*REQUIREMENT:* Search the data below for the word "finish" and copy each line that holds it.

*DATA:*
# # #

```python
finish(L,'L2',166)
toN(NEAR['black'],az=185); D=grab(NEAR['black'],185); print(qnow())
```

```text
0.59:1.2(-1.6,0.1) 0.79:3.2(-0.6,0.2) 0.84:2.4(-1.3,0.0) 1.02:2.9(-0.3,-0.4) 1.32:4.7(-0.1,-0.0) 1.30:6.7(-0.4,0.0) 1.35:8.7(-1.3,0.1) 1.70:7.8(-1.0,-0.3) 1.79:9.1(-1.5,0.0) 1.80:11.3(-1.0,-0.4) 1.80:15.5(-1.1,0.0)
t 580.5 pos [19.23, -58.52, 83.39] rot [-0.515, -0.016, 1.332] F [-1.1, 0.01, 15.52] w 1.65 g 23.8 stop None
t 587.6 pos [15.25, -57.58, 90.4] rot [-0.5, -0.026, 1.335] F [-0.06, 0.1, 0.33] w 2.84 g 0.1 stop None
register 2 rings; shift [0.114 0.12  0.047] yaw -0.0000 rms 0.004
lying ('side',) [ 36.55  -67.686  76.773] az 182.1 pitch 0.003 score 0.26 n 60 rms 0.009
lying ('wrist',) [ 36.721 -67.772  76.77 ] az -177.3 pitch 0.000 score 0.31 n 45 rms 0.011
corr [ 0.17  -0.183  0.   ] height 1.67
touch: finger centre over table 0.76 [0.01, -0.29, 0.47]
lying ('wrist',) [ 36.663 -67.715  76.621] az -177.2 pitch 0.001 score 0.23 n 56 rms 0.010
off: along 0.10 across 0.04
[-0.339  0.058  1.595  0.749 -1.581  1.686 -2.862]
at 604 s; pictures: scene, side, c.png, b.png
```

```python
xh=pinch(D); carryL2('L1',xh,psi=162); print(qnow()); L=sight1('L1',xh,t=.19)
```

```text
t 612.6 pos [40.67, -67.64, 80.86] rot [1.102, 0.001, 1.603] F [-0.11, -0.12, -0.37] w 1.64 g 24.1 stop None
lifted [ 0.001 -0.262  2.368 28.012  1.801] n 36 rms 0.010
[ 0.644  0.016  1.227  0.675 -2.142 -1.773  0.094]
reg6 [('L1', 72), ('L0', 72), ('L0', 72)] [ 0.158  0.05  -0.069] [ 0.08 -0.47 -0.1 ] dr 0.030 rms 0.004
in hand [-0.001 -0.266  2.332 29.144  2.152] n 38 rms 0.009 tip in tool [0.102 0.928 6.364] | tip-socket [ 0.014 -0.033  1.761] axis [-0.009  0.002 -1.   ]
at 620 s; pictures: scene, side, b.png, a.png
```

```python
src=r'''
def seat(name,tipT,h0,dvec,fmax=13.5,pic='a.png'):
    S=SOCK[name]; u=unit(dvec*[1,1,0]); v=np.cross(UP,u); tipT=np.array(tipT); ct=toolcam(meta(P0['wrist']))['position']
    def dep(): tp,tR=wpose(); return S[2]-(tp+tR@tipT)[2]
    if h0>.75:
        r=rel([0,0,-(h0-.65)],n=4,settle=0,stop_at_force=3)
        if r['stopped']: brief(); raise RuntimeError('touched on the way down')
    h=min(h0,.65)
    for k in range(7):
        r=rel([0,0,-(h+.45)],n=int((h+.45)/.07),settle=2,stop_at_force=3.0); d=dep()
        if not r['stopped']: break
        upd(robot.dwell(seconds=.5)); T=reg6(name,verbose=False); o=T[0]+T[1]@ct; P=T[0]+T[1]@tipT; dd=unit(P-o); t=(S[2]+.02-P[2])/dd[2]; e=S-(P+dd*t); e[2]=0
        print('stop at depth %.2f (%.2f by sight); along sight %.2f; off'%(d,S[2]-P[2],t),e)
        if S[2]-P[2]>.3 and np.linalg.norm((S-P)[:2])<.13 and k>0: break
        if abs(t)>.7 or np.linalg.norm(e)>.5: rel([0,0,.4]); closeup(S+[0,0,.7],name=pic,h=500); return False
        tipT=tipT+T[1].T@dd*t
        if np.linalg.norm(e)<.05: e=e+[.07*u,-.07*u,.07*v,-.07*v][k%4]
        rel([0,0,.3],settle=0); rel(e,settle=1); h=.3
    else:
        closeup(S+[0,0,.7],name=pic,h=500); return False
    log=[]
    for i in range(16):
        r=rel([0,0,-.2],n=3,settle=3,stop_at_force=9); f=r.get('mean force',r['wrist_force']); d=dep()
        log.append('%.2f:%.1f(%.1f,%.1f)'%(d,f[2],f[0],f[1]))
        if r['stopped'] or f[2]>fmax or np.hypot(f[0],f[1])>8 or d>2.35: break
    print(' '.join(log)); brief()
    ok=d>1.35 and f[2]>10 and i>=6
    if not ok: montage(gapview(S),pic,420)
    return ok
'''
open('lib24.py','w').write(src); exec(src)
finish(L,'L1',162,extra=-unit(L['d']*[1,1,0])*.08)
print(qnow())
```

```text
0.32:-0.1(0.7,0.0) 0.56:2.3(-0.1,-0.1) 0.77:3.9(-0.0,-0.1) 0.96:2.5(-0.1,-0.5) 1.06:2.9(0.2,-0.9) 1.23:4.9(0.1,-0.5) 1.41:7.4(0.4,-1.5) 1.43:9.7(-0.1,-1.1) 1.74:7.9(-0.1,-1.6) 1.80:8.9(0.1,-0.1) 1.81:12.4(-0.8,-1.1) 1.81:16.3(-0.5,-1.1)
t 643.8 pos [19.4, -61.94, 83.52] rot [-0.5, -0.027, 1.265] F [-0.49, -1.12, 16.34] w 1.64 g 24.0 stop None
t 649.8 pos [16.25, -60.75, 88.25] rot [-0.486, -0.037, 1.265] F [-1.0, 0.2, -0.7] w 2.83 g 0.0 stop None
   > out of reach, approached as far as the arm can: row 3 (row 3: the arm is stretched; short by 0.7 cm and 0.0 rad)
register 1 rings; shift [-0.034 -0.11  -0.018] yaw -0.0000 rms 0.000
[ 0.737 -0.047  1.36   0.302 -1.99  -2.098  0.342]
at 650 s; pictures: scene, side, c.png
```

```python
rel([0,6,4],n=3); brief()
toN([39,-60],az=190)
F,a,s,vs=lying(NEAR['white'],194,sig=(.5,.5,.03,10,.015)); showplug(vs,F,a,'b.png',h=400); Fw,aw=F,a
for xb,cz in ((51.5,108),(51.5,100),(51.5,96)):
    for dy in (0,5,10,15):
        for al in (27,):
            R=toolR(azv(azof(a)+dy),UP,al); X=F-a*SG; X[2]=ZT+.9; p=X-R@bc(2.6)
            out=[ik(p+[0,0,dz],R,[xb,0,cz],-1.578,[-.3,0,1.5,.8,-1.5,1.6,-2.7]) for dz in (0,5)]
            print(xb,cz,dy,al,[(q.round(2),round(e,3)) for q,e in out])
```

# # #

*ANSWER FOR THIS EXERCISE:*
finish(L,'L2',166)
finish(L,'L1',162,extra=-unit(L['d']*[1,1,0])*.08)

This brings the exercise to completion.